Emekçilerin temel sosyal hakları uğruna mücadele, demokratik haklar uğruna mücadeleyle ayrılmaz bir şekilde bağlantılıdır. SEP, otokratik yürütme başkanlığının derhal kaldırılması, olağanüstü hal, temel hizmetler ve terörle mücadele mevzuatı dahil olmak üzere tüm baskıcı yasaların yürürlükten kaldırılması ve tüm siyasi tutukluların serbest bırakılması çağrısında bulunmaktadır.

SEP, tüm partilerden oluşan, geçici ya da başka türlü herhangi bir kapitalist hükümete karşı, işçilerin ve yoksulların sosyal ve demokratik hakları uğruna mücadele etmeleri için gerekli siyasi kaldıraç olarak eylem komiteleri tarafından seçilen delegelere dayanan “İşçilerin ve Kırsal Kitlelerin Demokratik ve Sosyalist Kongresi “ çağrısında bulunmaktadır.

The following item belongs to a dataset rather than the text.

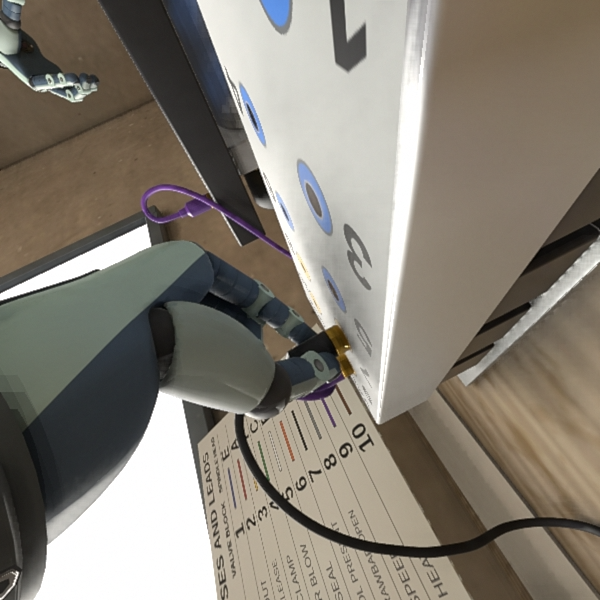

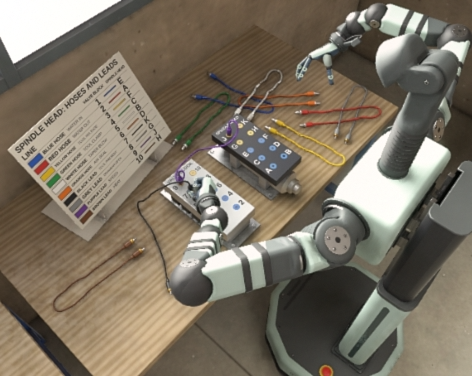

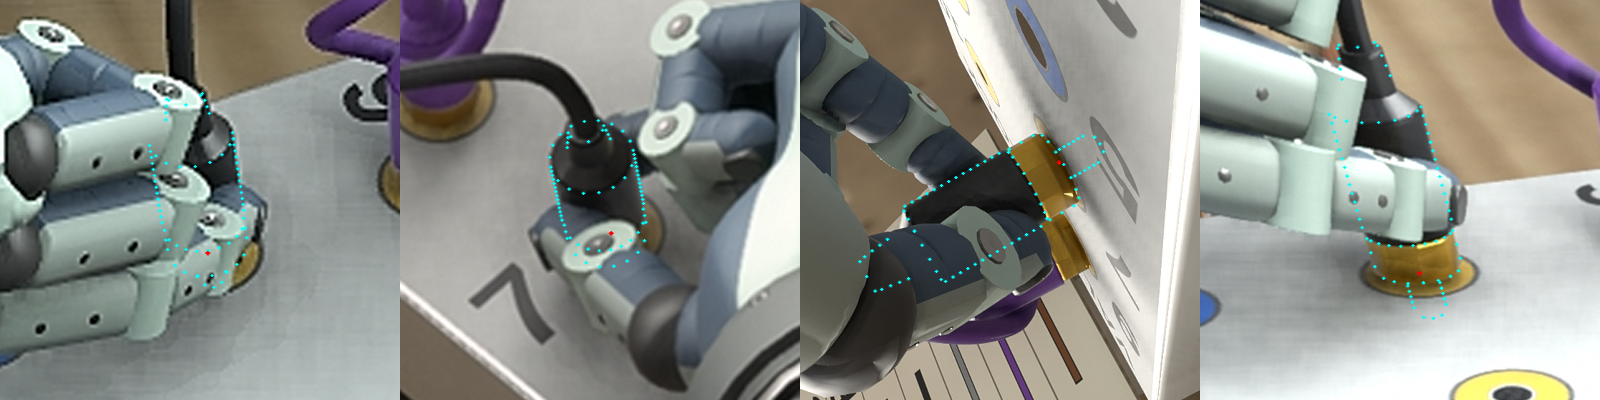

SEP, 20 Temmuz’da yaptığı açıklamada, böyle bir kongrenin “işçi sınıfına, kendi güçlerini birleştirmesi, kırsal kitlelerin aktif desteğini kazanması ve toplumu sosyalist temelde yeniden yapılandırmaya kararlı bir işçi-köylü hükümeti aracılığıyla kendi iktidarının temelini atması için siyasi bir strateji” sunduğunu ifade ederek şöyle devam ediyordu: “İşçiler ve kırsal kitleler eylem komiteleri kurmak için siyasi mücadeleye ne kadar hızlı atılırsa, egemen sınıflar tarafından hazırlanmakta olan felakete karşı çıkmak için işçilerin ve kır emekçilerinin kongresi de o kadar çabuk toplanabilir. Biz, bu mücadeleye girmek isteyenlere her türlü siyasi desteği sunuyoruz.”

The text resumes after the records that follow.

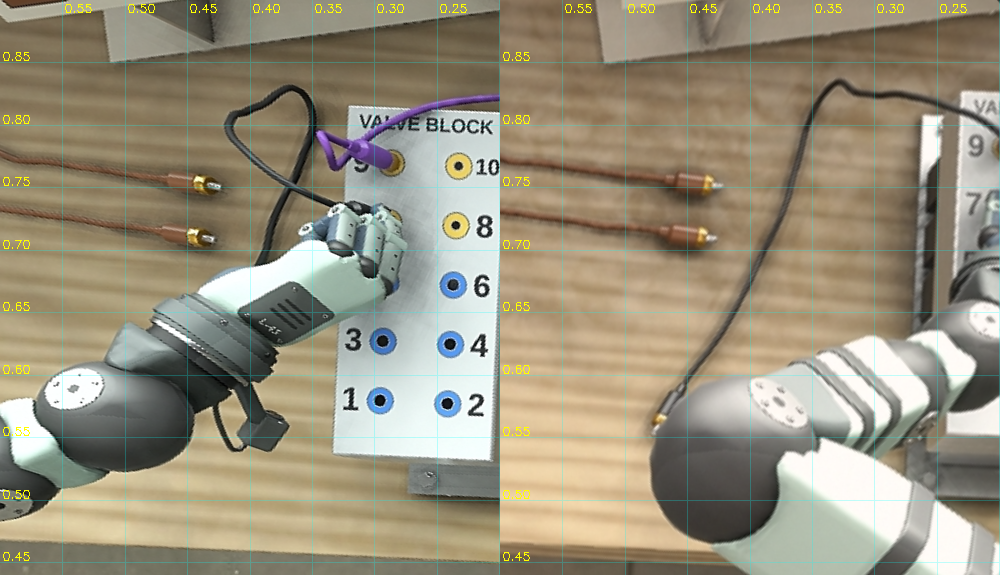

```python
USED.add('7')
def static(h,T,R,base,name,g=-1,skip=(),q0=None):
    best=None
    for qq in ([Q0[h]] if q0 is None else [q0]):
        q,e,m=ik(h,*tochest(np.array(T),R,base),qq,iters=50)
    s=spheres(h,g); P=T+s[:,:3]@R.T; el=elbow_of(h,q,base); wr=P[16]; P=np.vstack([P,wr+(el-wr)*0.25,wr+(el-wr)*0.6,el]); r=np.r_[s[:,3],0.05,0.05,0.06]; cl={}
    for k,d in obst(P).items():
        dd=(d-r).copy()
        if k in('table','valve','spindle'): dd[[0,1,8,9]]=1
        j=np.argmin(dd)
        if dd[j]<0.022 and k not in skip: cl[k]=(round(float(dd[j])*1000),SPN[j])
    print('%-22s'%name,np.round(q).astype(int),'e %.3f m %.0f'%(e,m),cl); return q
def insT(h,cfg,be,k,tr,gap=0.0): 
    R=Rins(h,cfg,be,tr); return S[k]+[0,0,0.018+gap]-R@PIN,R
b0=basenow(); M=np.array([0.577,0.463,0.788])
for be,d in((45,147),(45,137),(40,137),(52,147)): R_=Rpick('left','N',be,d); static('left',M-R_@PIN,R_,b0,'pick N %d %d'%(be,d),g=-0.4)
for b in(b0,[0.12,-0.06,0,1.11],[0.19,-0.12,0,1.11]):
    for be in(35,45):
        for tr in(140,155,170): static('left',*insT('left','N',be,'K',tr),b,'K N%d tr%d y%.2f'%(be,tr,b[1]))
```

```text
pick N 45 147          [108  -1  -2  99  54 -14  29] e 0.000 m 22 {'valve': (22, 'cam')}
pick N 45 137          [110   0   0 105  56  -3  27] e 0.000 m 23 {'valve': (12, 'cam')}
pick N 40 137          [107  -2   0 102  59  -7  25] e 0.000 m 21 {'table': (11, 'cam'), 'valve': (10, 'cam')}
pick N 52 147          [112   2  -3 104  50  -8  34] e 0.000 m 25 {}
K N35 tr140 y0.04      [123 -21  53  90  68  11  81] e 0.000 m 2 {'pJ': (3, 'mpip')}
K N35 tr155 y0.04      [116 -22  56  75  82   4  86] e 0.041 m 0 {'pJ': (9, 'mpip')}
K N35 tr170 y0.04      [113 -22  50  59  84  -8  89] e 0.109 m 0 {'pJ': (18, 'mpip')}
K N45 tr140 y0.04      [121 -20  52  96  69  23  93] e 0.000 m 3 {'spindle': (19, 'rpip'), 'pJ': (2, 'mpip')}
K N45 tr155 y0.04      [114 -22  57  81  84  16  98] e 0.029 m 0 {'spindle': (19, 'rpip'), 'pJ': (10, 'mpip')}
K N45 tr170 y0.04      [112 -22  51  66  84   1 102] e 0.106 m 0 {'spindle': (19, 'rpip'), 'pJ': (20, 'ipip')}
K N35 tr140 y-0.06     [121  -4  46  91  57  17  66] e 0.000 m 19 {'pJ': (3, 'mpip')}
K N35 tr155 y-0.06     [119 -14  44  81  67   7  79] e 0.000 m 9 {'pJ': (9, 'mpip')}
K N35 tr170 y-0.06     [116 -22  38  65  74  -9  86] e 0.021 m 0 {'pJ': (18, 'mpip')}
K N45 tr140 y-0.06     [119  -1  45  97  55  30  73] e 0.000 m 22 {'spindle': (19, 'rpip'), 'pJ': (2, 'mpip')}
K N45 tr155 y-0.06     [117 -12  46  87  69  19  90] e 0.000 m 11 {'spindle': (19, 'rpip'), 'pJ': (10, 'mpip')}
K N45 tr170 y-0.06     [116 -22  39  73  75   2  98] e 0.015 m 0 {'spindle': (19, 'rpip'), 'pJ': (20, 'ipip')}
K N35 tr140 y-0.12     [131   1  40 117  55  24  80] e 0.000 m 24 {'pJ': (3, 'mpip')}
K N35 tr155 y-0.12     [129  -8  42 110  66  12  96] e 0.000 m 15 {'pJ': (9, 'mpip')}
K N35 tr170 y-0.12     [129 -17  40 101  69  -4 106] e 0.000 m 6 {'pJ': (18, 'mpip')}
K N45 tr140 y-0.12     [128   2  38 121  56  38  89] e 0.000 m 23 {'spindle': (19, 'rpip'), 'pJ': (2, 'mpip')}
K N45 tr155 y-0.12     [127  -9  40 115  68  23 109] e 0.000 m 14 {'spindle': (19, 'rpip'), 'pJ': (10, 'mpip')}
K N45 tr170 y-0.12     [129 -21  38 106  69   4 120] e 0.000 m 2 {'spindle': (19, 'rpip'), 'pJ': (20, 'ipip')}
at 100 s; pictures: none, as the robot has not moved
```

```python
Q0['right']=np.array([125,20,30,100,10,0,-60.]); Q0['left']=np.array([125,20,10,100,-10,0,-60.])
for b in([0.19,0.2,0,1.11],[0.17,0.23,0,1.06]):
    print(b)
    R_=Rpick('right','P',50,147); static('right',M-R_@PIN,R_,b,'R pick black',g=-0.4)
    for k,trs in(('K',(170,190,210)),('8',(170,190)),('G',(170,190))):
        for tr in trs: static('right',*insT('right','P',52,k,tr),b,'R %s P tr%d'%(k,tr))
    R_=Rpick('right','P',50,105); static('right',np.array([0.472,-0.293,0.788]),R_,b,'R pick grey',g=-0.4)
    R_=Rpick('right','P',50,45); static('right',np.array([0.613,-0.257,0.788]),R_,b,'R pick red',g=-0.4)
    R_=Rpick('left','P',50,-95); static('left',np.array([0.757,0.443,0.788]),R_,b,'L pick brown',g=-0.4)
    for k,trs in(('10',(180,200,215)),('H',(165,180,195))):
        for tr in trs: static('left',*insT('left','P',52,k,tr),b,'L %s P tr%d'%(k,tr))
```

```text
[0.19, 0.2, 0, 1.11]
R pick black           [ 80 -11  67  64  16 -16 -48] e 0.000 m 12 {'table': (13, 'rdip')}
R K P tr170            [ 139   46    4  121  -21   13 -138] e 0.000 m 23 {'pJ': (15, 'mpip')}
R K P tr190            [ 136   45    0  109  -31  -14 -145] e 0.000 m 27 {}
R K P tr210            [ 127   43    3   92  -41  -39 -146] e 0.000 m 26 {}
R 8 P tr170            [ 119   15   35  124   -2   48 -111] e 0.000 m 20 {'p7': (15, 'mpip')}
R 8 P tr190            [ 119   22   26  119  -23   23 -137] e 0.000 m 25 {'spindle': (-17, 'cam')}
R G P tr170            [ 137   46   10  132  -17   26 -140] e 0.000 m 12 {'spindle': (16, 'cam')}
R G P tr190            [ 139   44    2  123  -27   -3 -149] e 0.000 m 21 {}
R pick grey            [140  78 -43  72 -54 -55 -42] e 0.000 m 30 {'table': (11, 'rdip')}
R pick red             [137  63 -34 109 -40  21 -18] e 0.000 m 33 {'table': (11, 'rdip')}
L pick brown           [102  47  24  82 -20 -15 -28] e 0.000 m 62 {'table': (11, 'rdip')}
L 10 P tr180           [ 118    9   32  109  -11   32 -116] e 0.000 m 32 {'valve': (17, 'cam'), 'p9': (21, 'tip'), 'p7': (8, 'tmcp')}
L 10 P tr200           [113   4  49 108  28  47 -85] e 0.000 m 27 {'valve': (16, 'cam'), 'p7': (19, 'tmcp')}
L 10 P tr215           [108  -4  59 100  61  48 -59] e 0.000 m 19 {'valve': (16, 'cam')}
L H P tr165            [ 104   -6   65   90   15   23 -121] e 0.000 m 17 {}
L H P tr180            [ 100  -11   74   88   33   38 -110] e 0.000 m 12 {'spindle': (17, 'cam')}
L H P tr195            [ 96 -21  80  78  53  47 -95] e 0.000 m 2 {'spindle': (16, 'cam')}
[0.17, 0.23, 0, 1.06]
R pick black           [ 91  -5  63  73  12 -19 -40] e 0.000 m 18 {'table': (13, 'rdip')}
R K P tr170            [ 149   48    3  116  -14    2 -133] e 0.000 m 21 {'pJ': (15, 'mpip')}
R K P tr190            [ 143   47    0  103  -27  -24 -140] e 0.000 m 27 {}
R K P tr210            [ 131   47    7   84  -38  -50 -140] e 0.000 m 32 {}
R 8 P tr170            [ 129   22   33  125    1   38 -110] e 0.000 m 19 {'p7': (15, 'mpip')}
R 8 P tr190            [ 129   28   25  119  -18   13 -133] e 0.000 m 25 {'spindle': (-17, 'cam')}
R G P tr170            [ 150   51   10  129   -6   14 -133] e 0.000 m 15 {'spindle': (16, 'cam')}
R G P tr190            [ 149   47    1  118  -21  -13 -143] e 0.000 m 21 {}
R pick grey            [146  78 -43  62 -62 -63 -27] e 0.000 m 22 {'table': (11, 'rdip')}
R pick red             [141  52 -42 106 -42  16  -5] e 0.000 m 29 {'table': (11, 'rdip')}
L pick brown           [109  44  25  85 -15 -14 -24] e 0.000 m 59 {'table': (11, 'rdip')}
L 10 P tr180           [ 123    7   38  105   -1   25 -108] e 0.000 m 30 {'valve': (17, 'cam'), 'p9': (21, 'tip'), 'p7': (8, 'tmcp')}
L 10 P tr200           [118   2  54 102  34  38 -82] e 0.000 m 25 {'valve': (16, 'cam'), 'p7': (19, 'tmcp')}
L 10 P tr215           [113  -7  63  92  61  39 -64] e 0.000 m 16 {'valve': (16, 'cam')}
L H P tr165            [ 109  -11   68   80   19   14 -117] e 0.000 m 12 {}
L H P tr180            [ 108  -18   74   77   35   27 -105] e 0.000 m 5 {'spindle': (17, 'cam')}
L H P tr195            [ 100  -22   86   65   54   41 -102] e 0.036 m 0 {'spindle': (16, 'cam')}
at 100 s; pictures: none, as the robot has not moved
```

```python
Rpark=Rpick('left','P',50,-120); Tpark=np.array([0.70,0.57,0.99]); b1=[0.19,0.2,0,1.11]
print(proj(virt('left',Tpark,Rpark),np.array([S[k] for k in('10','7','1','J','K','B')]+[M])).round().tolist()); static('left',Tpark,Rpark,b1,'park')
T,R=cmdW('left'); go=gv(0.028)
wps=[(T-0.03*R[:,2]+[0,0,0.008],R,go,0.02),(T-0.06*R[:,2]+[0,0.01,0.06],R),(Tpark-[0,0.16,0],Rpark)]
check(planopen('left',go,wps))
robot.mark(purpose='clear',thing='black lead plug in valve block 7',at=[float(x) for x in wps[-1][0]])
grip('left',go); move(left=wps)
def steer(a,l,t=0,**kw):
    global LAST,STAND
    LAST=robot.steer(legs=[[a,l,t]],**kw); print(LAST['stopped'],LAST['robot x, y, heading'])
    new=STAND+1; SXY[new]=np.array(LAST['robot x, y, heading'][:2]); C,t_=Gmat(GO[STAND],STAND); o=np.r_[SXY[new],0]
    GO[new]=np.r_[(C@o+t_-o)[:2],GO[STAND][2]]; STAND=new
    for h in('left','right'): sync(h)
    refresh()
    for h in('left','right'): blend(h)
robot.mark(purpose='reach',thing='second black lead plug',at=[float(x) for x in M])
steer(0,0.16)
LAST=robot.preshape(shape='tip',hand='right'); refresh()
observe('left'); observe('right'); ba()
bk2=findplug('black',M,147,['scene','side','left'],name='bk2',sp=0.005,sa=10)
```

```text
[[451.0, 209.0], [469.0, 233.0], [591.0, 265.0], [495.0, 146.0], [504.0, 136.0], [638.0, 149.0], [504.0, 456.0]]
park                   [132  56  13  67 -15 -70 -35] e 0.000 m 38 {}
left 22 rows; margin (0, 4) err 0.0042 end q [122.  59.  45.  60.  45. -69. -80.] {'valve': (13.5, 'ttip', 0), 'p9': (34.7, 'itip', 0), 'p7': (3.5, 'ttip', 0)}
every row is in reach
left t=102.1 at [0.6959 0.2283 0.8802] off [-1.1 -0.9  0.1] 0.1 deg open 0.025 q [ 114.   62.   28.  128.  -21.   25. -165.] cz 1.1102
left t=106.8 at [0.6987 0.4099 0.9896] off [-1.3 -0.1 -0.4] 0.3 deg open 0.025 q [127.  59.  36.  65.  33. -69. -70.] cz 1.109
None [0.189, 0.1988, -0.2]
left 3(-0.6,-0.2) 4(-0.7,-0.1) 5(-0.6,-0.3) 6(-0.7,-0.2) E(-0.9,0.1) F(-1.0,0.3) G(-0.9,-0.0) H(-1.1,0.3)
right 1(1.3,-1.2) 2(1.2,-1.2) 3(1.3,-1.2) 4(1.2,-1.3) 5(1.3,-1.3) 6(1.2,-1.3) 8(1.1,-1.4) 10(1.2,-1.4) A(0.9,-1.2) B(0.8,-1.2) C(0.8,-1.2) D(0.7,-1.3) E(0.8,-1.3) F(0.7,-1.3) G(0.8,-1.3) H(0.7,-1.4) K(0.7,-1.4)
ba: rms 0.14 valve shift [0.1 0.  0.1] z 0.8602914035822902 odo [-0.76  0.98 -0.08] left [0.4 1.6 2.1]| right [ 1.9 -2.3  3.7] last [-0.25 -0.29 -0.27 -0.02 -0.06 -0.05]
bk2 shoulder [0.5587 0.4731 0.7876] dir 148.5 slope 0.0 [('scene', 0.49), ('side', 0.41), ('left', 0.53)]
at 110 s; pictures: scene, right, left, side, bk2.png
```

SEP, işçileri, egemen sınıf tarafından emekçileri bölmek ve kapitalizmin yarattığı krizlere sosyalist bir çözüm bulma mücadelesini zayıflatmak için defalarca kullanılmış olan Sinhala şovenizmini ya da Tamil toplulukçuluğunu körükleme girişimlerine şiddetle karşı çıkmaya çağırır. İşçilerin ve yoksulların bu mücadeledeki müttefiki, yükselen enflasyona, işten çıkarmalara ve ücret kesintilerine karşı her ülkede mücadeleye giren uluslararası işçi sınıfıdır.

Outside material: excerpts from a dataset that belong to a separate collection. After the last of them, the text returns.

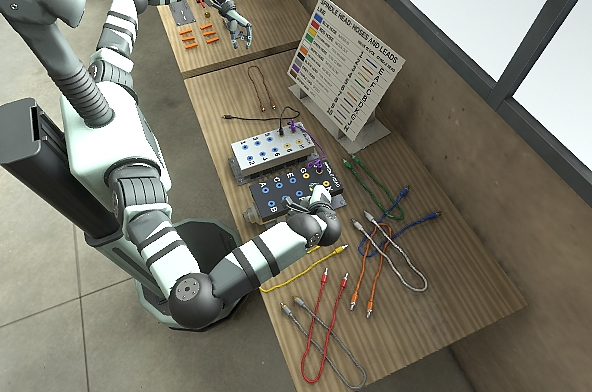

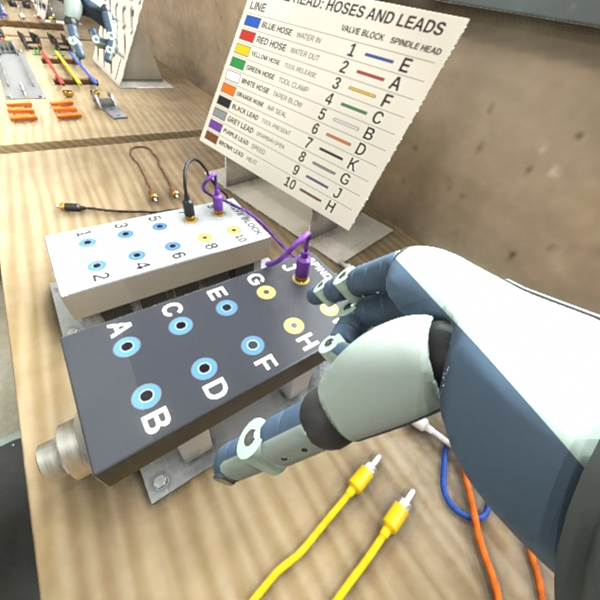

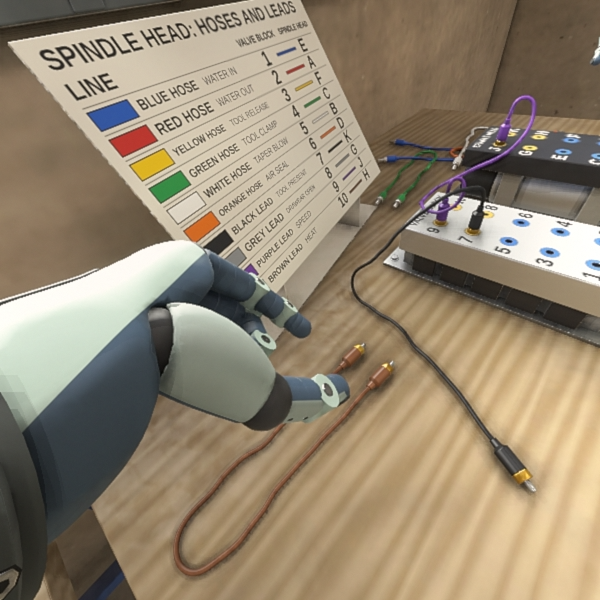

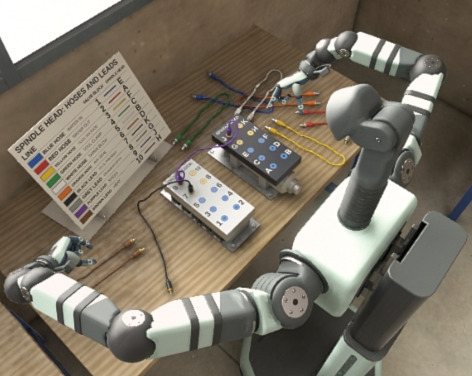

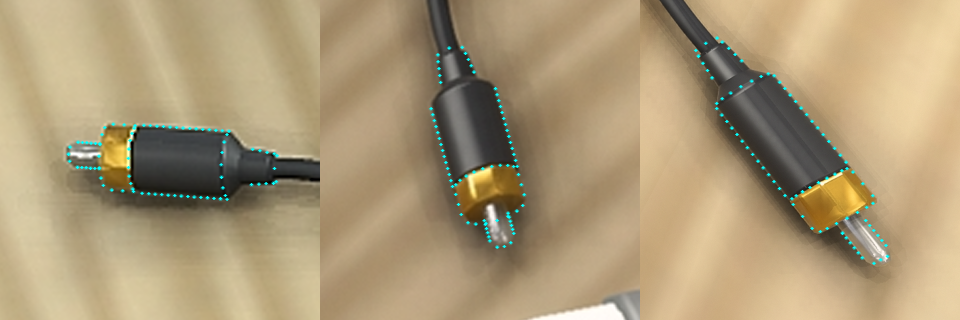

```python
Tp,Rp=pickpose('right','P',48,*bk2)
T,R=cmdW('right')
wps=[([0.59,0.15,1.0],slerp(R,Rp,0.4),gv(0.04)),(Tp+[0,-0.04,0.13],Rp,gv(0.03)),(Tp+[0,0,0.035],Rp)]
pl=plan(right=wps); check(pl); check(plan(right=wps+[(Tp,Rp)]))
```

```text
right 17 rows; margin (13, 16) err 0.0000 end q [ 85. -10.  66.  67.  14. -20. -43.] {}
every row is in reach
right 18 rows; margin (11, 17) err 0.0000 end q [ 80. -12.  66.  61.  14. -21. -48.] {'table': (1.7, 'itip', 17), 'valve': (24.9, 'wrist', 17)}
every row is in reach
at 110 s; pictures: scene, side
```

Sri Lankalı işçiler, eylem komitelerini Dördüncü Enternasyonal’in Uluslararası Komitesi tarafından önayak olunan Taban Komitelerinin Uluslararası İşçi İttifakı’na bağlayarak kendi mücadelelerini dünya genelindeki işçilerin mücadeleleri ile koordine edip birleştirebilirler.

İşçileri ve gençleri bu program uğruna mücadele etmek üzere SEP’e katılmaya çağırıyoruz.